T. com. Paris, 1re ch. A, du 23 sept. 20…

23 septembre 2014

La Sas Francois-Charles Oberthur (FCO) est spécialisée dans la fabrication de moyens de paiement et de documents sécurisés. Elle cédait en 2011 90% de ses activités de carte à puce et documents d'identité (plus des ¾ de son chiffre d'affaire) à un fond d'investissement américain mais conservait son activité d'origine d'impression fiduciaire.

Le capital de FCO est réparti de la sorte :

- Monsieur Jean-Pierre S., le père : 12,61% en pleine propriété et 66,15 % en usufruit

- Chacun des trois enfants, Emmanuèle, Marie et Thomas S. : 7,08% en pleine propriété et 22,05 % en nue-propriété.

Aux termes de l'article 14 des statuts, la société a pour organe de direction le Comité de direction composé du président et des directeurs généraux délégués.

Jusqu'en janvier 2014 Monsieur Jean-Pierre S., était le président de la société et les trois enfants, Emmanuèle, Marie et Thomas S., les directeurs généraux délégués.

Les relations des consorts S. étaient régies par un Pacte de famille signé le 29 décembre 2008. Monsieur Jean-Pierre S. avait le pouvoir de décision finale tant qu'il était le président de la société.

Lors d'une réunion du Comité de direction du 12 avril 2012 Madame Marie S. proposait de réorganiser la gouvernance de FCO par la création d'un Family office. Cette proposition était validée en principe par le Comité mais ses modalités n'étaient pas acceptées et finalement aucune suite ne lui était donnée, les statuts n'étant modifiés.

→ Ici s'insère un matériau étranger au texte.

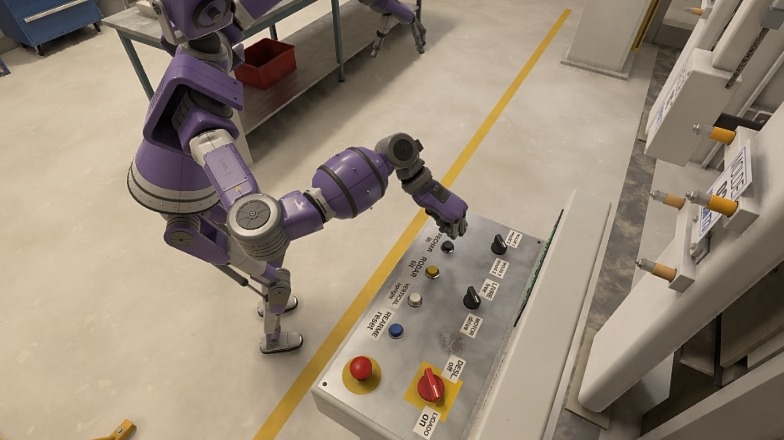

En novembre 2013 Jean-Pierre et Thomas S. proposaient une nouvelle gouvernance avec la création de deux organes, un Conseil de Famille et un Comité des Sages.

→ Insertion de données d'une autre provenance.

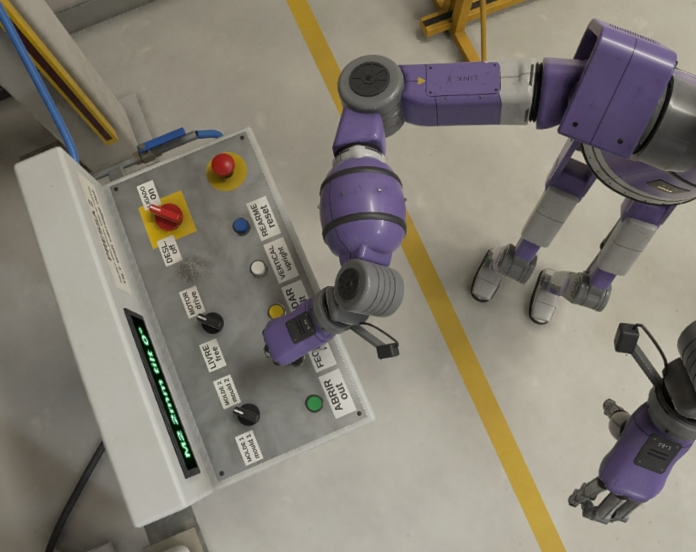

Ce projet était refusé par Mesdames Emmanuèle et Marie S..

Par deux assemblées générales ordinaires des 24 janvier et 13 février 2014, il était pris acte de la démission de Monsieur Jean-Pierre S. de ses fonctions de président. Thomas S. lui succédait et Mesdames Emmanuèle et Marie S. étaient révoquées de leurs fonctions de directeurs généraux délégués. Monsieur Jean-Pierre S. devenait directeur général délégué.

Un tiers, Étienne C., devenait directeur général délégué.

Emmanuèle et Marie S. saisissaient alors le tribunal de commerce afin de contester la régularité des décisions d'assemblée générale ordinaire.

Par jugement en date du 23 septembre 2014, le tribunal de commerce de Paris les a :

- débouté de leur demande de nullité de l'ensemble des délibérations des assemblées générales ordinaires des 24 janvier et 13 février 2014 de la société FCO SAS,

- débouté de leur demande de nullité des décisions postérieures à l'assemblée générale ordinaire du 24 janvier 2014 du Comité de direction de la société FCO SAS.

Le tribunal a également débouté les parties de leurs demandes au titre de l'article 700 du Code de procédure civile.

Le tribunal a considéré que la notion de directeur général statutaire, en opposition au directeur général non statutaire n'existait pas dans les statuts et qu'aucune disposition législative ou réglementaire ne fait mention d'une telle distinction. En revanche, les statuts prévoient que les fonctions de directeur général délégué cessent par révocation adoptée par une décision collective ordinaire et le pacte de famille signé le 29 décembre 2008 comporte une stipulation identique. Enfin, l'article 2 du Pacte précise que les trois enfants resteraient directeurs généraux délégués tant que Jean-Pierre S. resterait président, et cette disposition ne trouvait plus à s'appliquer lors de l'assemblée générale du 24 janvier 2014. Ainsi le tribunal a jugé que la révocation des directeurs généraux délégués était de la compétence de l'assemblée générale ordinaire.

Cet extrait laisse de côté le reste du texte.